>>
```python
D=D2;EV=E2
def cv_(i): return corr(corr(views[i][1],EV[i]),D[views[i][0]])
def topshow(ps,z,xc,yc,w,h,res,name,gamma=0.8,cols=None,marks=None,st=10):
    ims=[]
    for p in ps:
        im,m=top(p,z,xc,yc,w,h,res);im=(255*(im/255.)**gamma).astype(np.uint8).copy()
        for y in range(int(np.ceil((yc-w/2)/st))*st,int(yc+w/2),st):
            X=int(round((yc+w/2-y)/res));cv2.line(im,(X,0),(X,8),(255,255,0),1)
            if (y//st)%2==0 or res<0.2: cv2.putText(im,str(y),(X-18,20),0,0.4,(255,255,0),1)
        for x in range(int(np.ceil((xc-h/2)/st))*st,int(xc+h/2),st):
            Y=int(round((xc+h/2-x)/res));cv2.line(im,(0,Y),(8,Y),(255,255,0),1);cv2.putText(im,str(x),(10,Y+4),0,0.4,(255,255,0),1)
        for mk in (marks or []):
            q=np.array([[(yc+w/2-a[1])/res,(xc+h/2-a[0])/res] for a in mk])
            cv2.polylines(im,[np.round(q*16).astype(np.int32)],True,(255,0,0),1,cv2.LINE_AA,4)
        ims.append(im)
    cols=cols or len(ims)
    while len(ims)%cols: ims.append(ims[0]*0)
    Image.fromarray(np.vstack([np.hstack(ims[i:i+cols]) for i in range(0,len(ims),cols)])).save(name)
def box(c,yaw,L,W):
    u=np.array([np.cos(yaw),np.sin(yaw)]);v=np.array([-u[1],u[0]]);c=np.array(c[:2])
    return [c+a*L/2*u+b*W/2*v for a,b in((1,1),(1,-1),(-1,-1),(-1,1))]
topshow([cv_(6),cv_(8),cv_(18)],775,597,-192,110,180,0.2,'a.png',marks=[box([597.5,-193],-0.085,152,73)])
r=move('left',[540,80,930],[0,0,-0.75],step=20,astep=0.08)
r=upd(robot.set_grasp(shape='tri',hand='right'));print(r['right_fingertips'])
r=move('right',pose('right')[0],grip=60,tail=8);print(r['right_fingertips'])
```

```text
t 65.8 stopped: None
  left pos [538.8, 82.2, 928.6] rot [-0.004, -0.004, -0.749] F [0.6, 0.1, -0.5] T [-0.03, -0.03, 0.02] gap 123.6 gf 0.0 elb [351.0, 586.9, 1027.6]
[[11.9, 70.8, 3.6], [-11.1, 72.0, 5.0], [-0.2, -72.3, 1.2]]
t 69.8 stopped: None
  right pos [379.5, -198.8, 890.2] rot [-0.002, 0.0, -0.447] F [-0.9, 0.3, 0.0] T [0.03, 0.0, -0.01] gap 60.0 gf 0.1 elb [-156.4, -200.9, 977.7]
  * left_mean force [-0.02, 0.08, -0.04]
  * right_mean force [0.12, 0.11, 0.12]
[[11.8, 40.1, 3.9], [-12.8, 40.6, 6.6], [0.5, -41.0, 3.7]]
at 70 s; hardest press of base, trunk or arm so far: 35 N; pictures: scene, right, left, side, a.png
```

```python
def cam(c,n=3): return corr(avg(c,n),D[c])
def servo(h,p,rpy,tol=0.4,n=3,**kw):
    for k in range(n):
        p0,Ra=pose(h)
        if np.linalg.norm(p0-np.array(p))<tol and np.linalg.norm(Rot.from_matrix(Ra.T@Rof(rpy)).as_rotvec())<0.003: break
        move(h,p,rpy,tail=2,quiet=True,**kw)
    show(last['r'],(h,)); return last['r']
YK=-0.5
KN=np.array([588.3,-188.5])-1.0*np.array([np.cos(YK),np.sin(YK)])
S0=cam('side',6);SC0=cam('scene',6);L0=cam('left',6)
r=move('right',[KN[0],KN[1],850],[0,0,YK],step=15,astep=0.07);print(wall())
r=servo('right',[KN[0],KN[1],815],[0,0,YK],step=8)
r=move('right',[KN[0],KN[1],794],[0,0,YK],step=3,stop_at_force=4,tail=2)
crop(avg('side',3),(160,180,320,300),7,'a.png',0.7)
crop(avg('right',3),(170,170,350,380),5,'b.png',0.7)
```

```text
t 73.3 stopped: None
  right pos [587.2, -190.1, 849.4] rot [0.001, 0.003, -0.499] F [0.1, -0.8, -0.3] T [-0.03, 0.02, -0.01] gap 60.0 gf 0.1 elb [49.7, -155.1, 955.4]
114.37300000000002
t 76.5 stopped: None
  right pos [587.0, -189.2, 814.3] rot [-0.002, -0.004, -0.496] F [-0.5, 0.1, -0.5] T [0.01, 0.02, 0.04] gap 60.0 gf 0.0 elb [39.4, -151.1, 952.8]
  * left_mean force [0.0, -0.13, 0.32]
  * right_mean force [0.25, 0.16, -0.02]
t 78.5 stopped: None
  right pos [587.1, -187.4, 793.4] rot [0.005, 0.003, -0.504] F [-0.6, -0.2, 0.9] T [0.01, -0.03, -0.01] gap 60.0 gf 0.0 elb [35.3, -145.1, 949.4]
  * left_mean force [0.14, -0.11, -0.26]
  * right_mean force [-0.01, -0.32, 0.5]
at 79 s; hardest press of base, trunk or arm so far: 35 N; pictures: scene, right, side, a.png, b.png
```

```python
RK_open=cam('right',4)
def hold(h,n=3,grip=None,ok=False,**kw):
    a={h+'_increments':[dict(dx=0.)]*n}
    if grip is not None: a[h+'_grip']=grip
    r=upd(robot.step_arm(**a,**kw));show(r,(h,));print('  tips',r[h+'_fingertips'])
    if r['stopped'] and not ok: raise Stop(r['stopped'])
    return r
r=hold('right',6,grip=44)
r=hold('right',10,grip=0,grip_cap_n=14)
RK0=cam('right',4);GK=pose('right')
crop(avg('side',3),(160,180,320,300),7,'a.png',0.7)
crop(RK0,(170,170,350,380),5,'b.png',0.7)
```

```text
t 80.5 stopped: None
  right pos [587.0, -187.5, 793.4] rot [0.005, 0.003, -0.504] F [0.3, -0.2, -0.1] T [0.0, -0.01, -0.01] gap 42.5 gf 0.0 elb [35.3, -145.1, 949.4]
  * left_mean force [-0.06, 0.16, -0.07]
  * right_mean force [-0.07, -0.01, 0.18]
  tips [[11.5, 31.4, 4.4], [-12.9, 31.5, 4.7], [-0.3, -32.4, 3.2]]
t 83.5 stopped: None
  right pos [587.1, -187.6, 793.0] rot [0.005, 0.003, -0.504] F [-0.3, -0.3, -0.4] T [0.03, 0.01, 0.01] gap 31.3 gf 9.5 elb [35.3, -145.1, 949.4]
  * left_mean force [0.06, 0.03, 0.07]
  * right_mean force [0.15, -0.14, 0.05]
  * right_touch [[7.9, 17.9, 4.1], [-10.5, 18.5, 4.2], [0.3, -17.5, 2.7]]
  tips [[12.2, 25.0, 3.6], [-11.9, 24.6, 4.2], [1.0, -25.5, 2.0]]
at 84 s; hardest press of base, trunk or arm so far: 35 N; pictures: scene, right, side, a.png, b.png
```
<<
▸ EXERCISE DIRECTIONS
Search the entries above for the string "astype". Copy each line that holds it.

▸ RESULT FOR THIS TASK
        im,m=top(p,z,xc,yc,w,h,res);im=(255*(im/255.)**gamma).astype(np.uint8).copy()
            cv2.polylines(im,[np.round(q*16).astype(np.int32)],True,(255,0,0),1,cv2.LINE_AA,4)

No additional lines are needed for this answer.